Identity theft techniques already exploit security vulnerabilities in the DNS to appropriate and alter queries (called DNS injection techniques) with the purpose of redirecting a user to a fraudulent site to extract financial information or to collect information for identity theft. These same techniques are sometimes used to censor content as part of the Great Firewall of China.

Once it becomes the norm for the DNS to be altered for content blocking and manipulation, it will be difficult to veer the DNS back toward universal consistency. Consideration of the technical implications to Internet stability, security, and universality, as well as the human rights implications of over-blocking and censorship, is critical before the DNS becomes the default gatekeeper for almost any type of blocking or security attack.

The Future of Internet Governance Should Consider Implications for Technology

One of the most pressing 21st century developments in Internet governance is the increasing entanglement between often well-meaning government policies and Internet infrastructure alterations. Much attention to Internet governance focuses on the global institutions of Internet governance (e.g. ICANN), content regulations, the public interest implications of technical design, or, increasingly, the role of technology corporations in establishing public policy. There are also many points of infrastructure intervention in which governments can help promote the health of the global Internet: the deployment of IXPs, IPv6 adoption, open standards, or restoring trust in the system through security cooperation. In addition to interrogating sociopolitical effects of technology on society; what are the potential effects of government policies on the stability and security of the technology?

The three policy examples this article addresses – encryption backdoors, data localization, and DNS alterations – share several characteristics. They are examples of government interest in altering the design of Internet infrastructure to achieve policy objectives. They all raise questions about the implications of these alterations for the stability and security of the Internet itself; for civil liberties; and for the pace of innovation online.
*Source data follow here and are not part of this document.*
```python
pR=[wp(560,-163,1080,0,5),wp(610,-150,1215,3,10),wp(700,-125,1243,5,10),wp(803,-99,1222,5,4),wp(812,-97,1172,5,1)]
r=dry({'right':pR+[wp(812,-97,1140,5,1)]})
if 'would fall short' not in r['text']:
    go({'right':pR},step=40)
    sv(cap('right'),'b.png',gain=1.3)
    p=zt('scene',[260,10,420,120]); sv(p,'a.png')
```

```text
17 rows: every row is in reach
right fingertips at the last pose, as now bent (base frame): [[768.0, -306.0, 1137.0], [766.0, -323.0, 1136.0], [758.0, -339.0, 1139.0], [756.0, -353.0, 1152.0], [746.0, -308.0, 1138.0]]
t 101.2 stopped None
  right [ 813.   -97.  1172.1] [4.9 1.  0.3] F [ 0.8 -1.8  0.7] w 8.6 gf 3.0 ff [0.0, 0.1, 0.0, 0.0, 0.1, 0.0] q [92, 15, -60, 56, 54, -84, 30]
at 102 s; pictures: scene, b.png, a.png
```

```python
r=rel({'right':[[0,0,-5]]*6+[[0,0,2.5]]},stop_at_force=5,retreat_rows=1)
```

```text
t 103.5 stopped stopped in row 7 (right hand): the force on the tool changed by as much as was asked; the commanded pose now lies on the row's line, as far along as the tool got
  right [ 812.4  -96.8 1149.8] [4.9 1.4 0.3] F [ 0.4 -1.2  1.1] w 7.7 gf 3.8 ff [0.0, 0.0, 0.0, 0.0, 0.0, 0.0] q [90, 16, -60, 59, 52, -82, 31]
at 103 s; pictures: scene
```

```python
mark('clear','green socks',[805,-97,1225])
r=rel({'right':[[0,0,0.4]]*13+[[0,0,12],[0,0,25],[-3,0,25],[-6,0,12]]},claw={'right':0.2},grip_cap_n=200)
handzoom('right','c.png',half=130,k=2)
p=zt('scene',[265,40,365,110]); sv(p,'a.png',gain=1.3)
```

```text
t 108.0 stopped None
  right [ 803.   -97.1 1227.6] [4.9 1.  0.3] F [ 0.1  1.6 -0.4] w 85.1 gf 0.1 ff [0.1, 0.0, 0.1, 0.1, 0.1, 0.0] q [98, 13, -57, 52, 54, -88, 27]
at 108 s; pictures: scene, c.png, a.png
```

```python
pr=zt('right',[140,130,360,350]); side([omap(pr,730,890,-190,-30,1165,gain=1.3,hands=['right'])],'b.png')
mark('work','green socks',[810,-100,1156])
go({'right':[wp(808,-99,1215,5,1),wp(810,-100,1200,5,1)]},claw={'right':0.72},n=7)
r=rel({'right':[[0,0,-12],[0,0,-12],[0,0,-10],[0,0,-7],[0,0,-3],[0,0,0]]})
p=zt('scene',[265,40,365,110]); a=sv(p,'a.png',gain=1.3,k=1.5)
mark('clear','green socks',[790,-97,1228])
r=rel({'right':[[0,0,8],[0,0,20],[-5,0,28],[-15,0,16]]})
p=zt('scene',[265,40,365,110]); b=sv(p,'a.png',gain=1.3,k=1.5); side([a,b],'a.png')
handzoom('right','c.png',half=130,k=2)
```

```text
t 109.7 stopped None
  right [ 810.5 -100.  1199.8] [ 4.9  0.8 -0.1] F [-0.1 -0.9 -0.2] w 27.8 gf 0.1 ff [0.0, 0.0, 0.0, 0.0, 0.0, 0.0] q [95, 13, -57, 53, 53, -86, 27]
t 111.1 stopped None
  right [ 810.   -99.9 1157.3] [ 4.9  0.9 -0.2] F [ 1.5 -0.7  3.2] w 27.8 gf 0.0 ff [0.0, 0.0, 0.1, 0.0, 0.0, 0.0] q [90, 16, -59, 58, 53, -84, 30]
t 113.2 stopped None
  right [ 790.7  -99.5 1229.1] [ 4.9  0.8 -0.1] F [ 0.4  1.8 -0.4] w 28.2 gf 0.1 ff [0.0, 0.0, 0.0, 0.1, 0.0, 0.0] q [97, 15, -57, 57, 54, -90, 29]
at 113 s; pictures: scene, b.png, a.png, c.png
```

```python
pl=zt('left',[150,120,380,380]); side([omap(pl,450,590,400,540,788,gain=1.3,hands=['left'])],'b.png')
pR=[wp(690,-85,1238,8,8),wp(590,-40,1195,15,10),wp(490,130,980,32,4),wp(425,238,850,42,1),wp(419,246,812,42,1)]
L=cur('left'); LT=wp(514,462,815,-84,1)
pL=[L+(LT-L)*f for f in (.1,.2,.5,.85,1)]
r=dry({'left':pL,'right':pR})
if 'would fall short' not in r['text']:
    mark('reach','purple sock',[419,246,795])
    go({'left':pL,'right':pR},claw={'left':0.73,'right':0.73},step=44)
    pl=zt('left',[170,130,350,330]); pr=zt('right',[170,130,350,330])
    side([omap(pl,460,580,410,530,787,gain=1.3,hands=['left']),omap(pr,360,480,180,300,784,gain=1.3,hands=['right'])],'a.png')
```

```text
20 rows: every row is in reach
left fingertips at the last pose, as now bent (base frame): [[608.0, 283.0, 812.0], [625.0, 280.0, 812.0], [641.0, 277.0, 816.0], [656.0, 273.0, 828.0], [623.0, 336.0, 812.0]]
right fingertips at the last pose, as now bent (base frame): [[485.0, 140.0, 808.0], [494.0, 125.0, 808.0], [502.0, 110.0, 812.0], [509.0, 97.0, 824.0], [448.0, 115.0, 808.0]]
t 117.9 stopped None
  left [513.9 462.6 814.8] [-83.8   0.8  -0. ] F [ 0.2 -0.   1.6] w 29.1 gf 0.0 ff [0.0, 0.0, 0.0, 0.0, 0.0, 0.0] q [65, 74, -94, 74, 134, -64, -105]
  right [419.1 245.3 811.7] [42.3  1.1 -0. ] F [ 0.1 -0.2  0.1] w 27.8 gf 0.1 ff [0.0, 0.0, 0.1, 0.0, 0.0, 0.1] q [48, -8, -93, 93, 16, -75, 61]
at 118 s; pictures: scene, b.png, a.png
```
Each of these alterations raises questions about the possibility of technical fragmentation and the state of Internet “universality.” Since the non-interoperable and fragmented 1990s era of proprietary online systems like Prodigy and the early America Online service, the desire for a consistent and universal system in which any device could reach any other device has always been a given for the public Internet. Of course, corporate Intranets and security-intensive networks supporting sensitive information have designed access controls and restrictions into the system. It is also easy to argue that a world with access divides, language barriers, and economic disparities hardly constitutes a universal Internet. But the technological building blocks for universality are present. These examples also suggest the types of security concerns that can arise from governmental interventions in Internet infrastructure. Encryption backdoors build in security vulnerabilities that could be exploited for criminal or other activities; data localization approaches concentrate rather than distribute data and can serve as targets for data breaches; DNS modifications can complicate the implementation of DNS cryptographic signing via DNSSEC.

These cases also help emphasize the contradictory values that always exist in Internet policy. On one hand, governments seek to protect citizen privacy with data localization requirements; on the other, they seek to have encryption backdoors to be able to access citizen data. Regardless of which values prevail, it is increasingly important to view Internet governance as not just about keeping Internet infrastructure operational and promoting access to knowledge, innovation, and economic growth.

Internet freedom is no longer merely about content. Fundamental human rights depend upon an underlying system of technological infrastructure that creates the conditions for innovation and civil liberties online.
The opinions expressed in this article/multimedia are those of the author(s) and do not necessarily reflect the views of CIGI or its Board of Directors.